Le nom du fils du président Denis Sassou Nguesso figure dans une société
basée aux îles Vierges britanniques
Depuis les hôtels luxueux du bord de mer à Pointe-Noire, capitale
économique du Congo-Brazzaville, le ballet pétrolier se livre à l'oeil
nu. Les tankers glissent au large dans la brume, chargés de pétrole brut
ou raffiné qui assure 75 % des revenus d'un Etat parmi les plus
corrompus d'Afrique. Mais l'essentiel est ailleurs, et opaque. La
richesse de ce petit pays d'Afrique centrale, dirigé depuis trente-deux
ans par Denis Sassou Nguesso, 72 ans - réélu le 20 mars pour au moins
cinq ans supplémentaires - s'évapore dans de complexes circuits offshore
que seules maîtrisent la famille au pouvoir et une poignée de proches.
Lucien Ebata, 47 ans, est l'un de ces intermédiaires liés aux Sassou
Nguesso.

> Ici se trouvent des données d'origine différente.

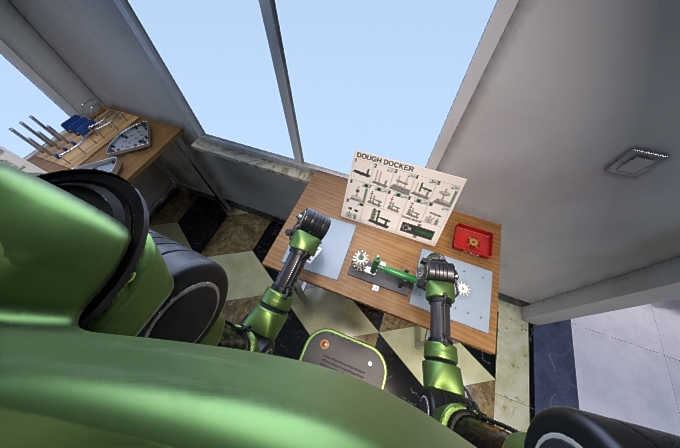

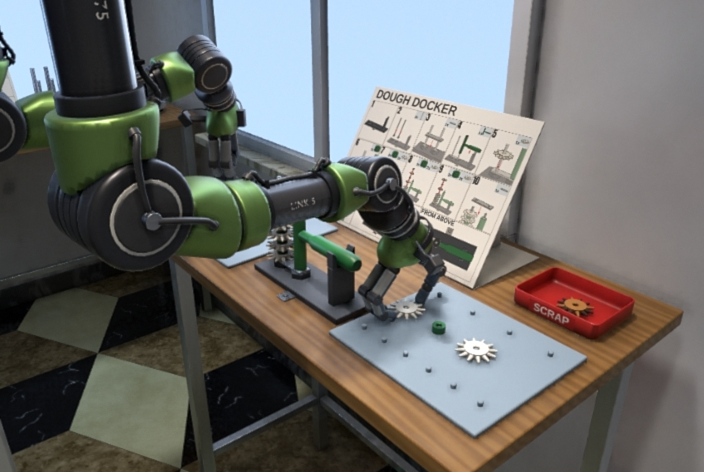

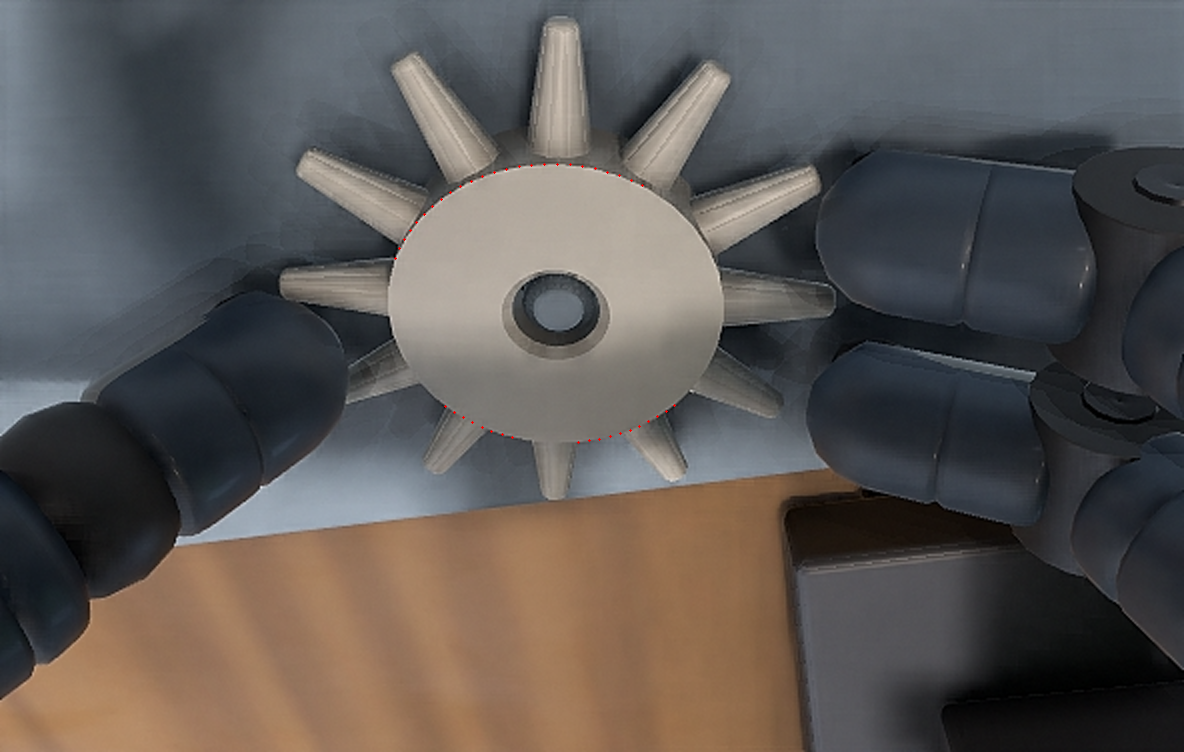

Domicilié de l'autre côté du fleuve Congo, à Kinshasa, il est à
la tête d'Orion Group SA, au capital de 10 millions de dollars (8,8
millions d'euros). Cette holding, qui commercialise des produits
pétroliers, est établie en Suisse et immatriculée aux Seychelles depuis
2009 par la firme panaméenne Mossack Fonseca, à travers la société
luxembourgeoise Figed. Parmi ses clients se trouvent la major
anglo-néerlandaise Shell ou la Société nationale des pétroles du Congo
(SNPC), dont Denis Christel Sassou Nguesso est directeur général
adjoint. Le fils cadet du président congolais et ami de Lucien Ebata est
d'ailleurs surnommé " Kiki le pétrolier ".
" Biens mal acquis "" Certains de mes clients pour l'Afrique me règlent
cash, car les virements prennent du temps ", avait expliqué M. Ebata aux
enquêteurs français le 18 octobre 2012, après avoir été interpellé à
Roissy avec 182 000 euros en espèces. Il touchait alors un salaire
annuel d'un million de dollars et dépensait des centaines de milliers
d'euros dans les palaces parisiens ou dans la location d'hélicoptères
pour faire un saut à Monaco. En novembre 2012, les Seychelles durcissent
leur législation et Orion transfère sa comptabilité vers Chypre. En
parallèle, M. Ebata fonde le magazine Forbes Afrique, toujours élogieux
pour le régime congolais. Il n'a pas souhaité répondre à nos questions.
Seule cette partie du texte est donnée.